At first, one might think Todd's girlfriend might feel humiliation because of Todd's accident, yet this is not the case.  Todd is in Flight Training School in Alabama around the time of World War II.  We, as readers, learn that Todd has been in a flight accident and is regaining consciousness from that accident.  Todd loves to fly, but this time his flying carried him "too high and too fast" due to his "exultation."  In the tailspin that followed, Todd hit a vulture.  In a panic Todd lost control of his plane.  Luckily, Todd survived the crash and simply broke his ankle. Todd, though, can only think about what the white officers at the flight school will think.  Todd is worried about his "failure" as a black pilot and, further, that the officers will confirm their suspicion that black people are not as good at either flying planes or fighting in combat.  Thus continues Todd's struggle against racism and social inferiority that cripples him. 

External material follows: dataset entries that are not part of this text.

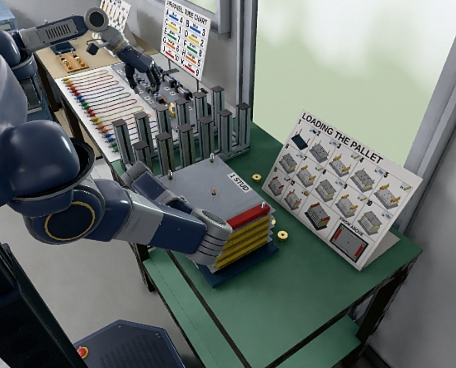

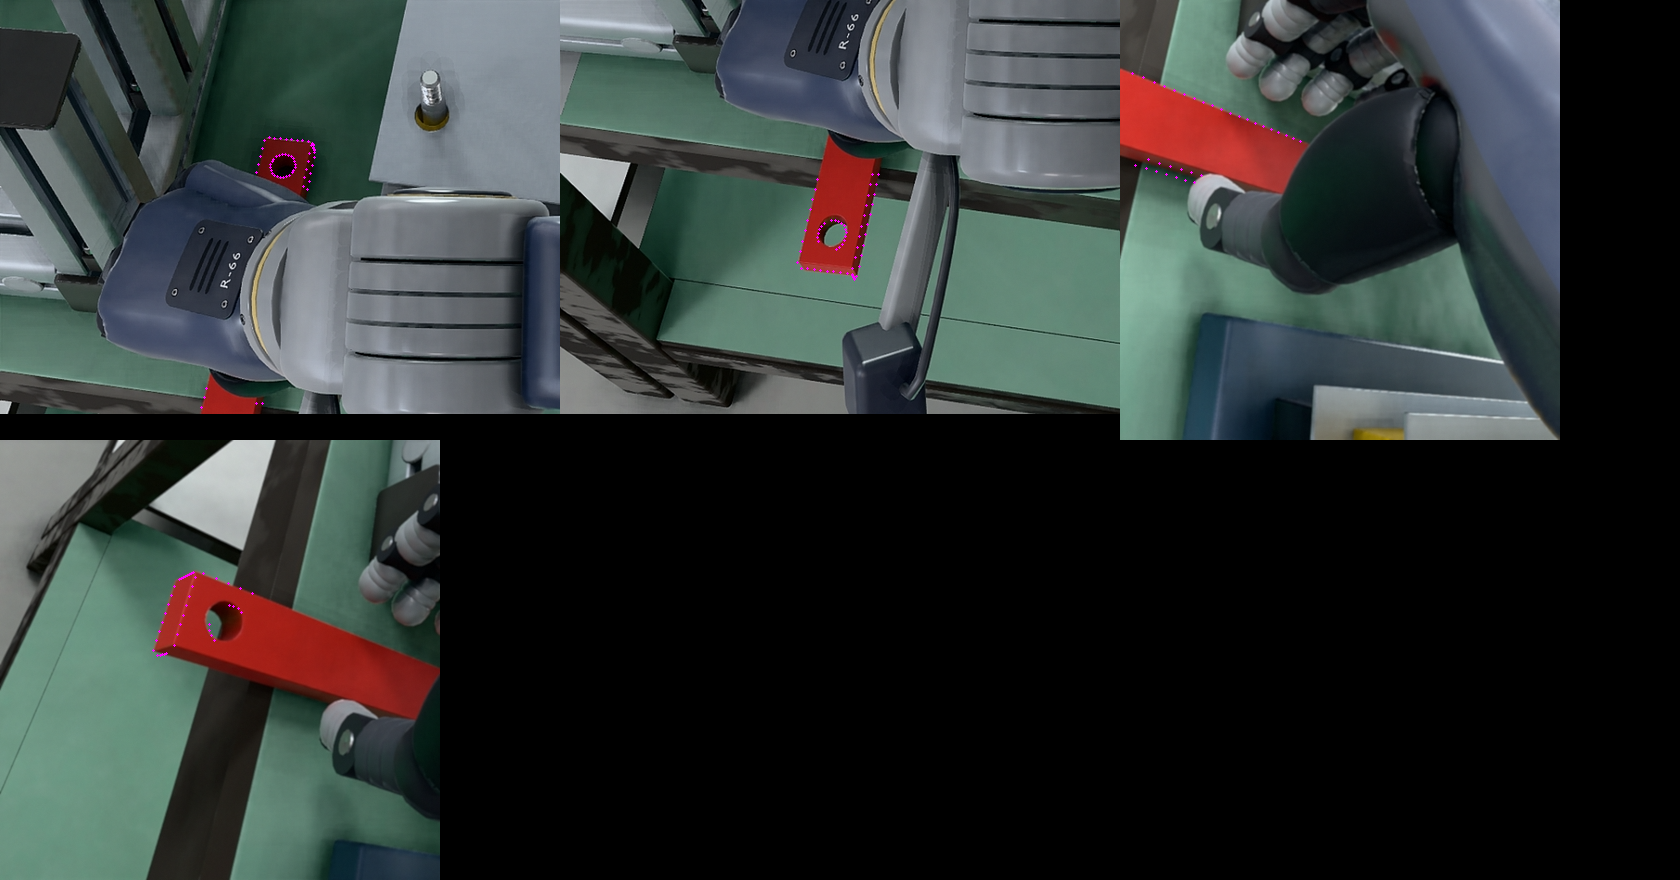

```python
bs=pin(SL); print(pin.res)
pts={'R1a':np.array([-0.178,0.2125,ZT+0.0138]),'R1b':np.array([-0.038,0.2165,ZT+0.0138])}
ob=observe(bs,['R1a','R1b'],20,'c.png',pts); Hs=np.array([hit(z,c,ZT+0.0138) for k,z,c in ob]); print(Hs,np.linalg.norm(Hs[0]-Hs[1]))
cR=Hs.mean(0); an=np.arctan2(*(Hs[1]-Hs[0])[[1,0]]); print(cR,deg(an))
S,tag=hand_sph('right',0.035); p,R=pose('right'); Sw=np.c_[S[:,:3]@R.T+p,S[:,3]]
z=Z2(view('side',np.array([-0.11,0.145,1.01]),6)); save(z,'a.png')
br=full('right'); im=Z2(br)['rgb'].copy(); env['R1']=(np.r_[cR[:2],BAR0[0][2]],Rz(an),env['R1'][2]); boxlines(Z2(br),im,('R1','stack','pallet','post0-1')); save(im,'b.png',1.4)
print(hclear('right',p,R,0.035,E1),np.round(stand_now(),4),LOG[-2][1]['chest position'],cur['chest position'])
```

It is through flashbacks that we learn all of these things, and in one of these flashbacks that we meet Todd's girlfriend (while it is in the present that we see Jefferson, who observes Todd's behavior and understands what Todd feels completely).  Todd's girlfriend admonishes him not to try to prove his intelligence to white people because he should "not feed on that dead horse."  This is echoed in yet another quotation and another work by Ellison, The Invisible Man:

And my problem was that I always tried to go in everyone's way but my own.

Todd has the exact same problem.  Todd's girlfriend simply wants him to see that confidence in himself is the most important thing.

By the end of the story, Todd has accepted his girlfriend's advice and there is no longer any reason why Todd's girlfriend should feel any humiliation because he no longer feels that need to prove his intelligence to white people.  He does this by accepting the wisdom of Jefferson (a true father figure) and by accepting all cultures within his one, innate, and beautiful black culture.  The harmony is expressed in this beautiful line:

[The harmony was] like a song within his head he heard the boy’s soft humming.